The first step is then simple: when allocating pages, do so from the lowest-numbered region with available pages. That will tend to concentrate allocations at one end of the memory range, keeping the higher-numbered regions free. To facilitate allocation in this mode, the page allocator's free list is modified to keep free pages sorted by region; that allows pages from the appropriate regions to be found quickly, with no need to scan through the list. The allocation logic is also changed a bit. Currently, the kernel will try to avoid splitting up large contiguous areas to satisfy an allocation request if a suitable (and smaller) chunk of memory is available. The memory power management patches sacrifice that heuristic to the extent that large chunks in low-numbered zones will be split rather than allocating from a smaller chunk in a higher-numbered zone.

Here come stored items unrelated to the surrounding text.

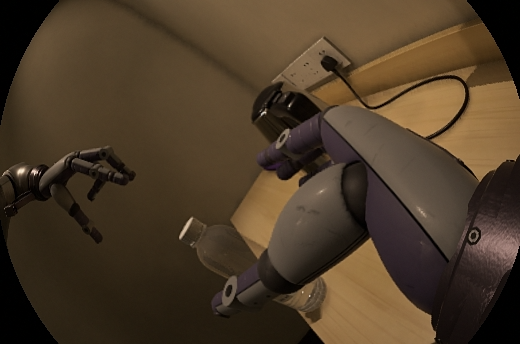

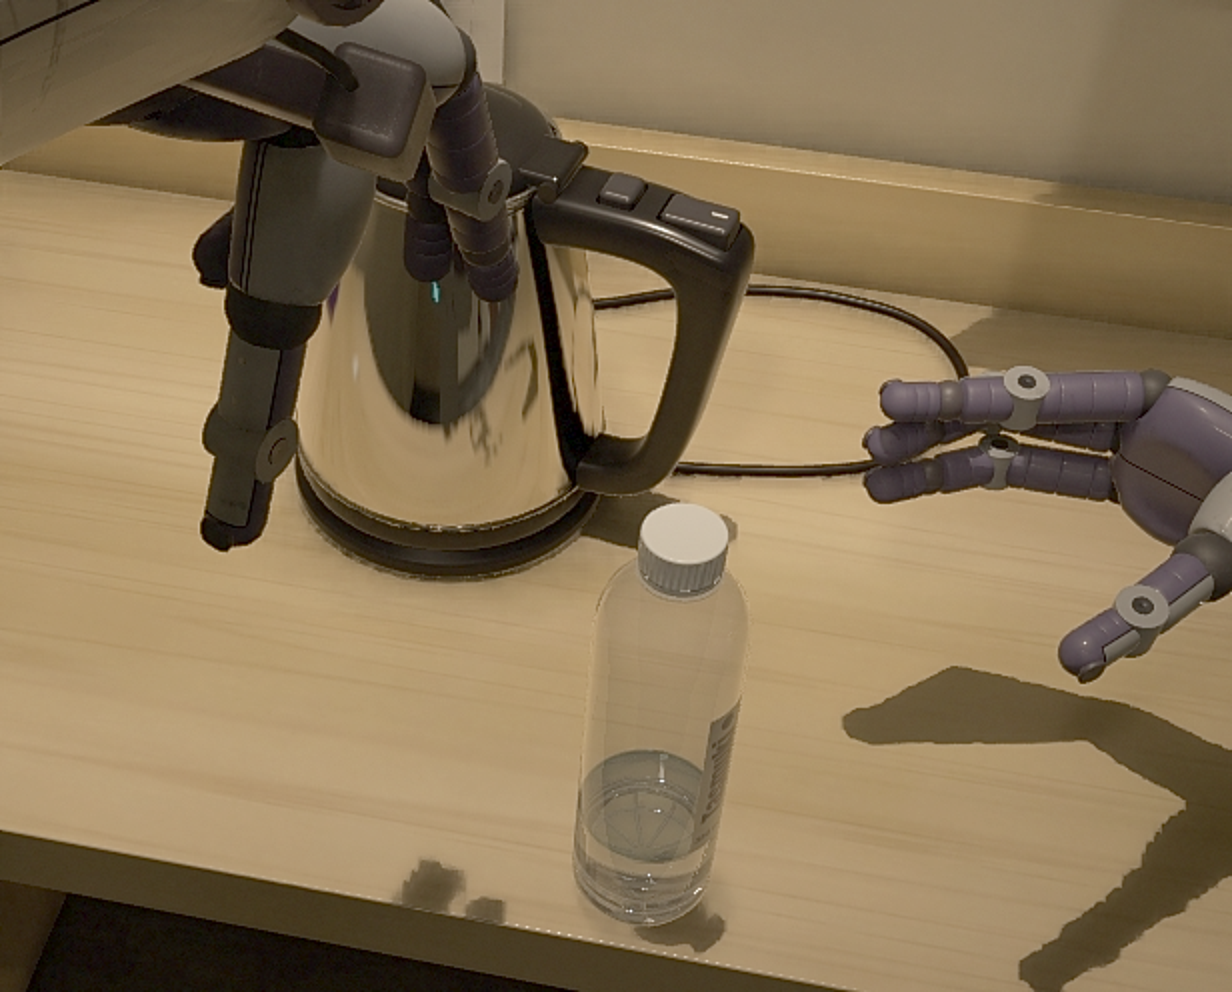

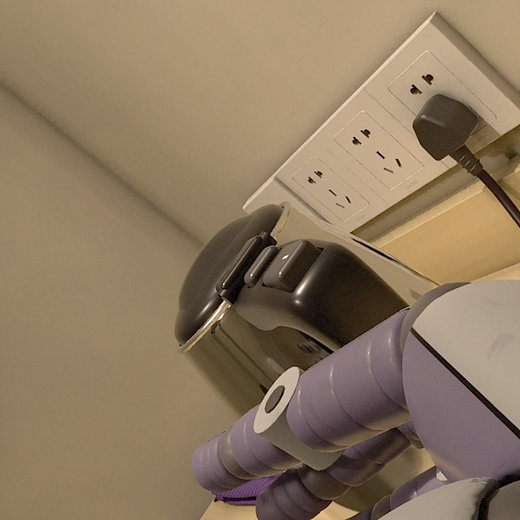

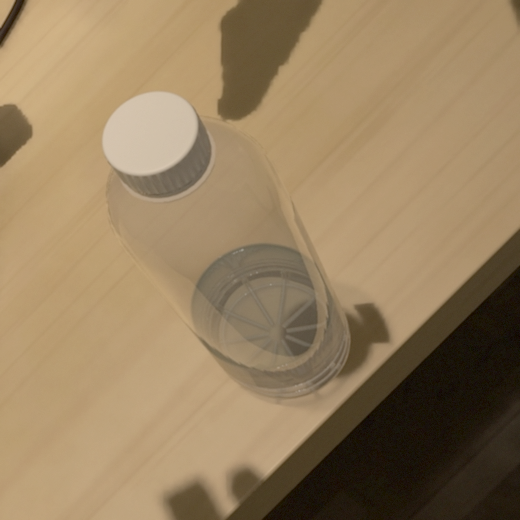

The next step is somewhat more invasive: a "region allocator" is added to the memory management subsystem; it manages memory in large blocks corresponding to hardware regions. In current kernels, the page allocator works directly with the system's available memory; in the new scheme, instead, the page allocator allocates memory from regions of memory obtained from the region allocator. In other words, the region allocator has been placed between the page allocator and physical memory. If the page allocator needs more memory, it will request a new region from the region allocator. If, instead, the page allocator realizes that it has a full region on the free list, that region can be returned to the region allocator.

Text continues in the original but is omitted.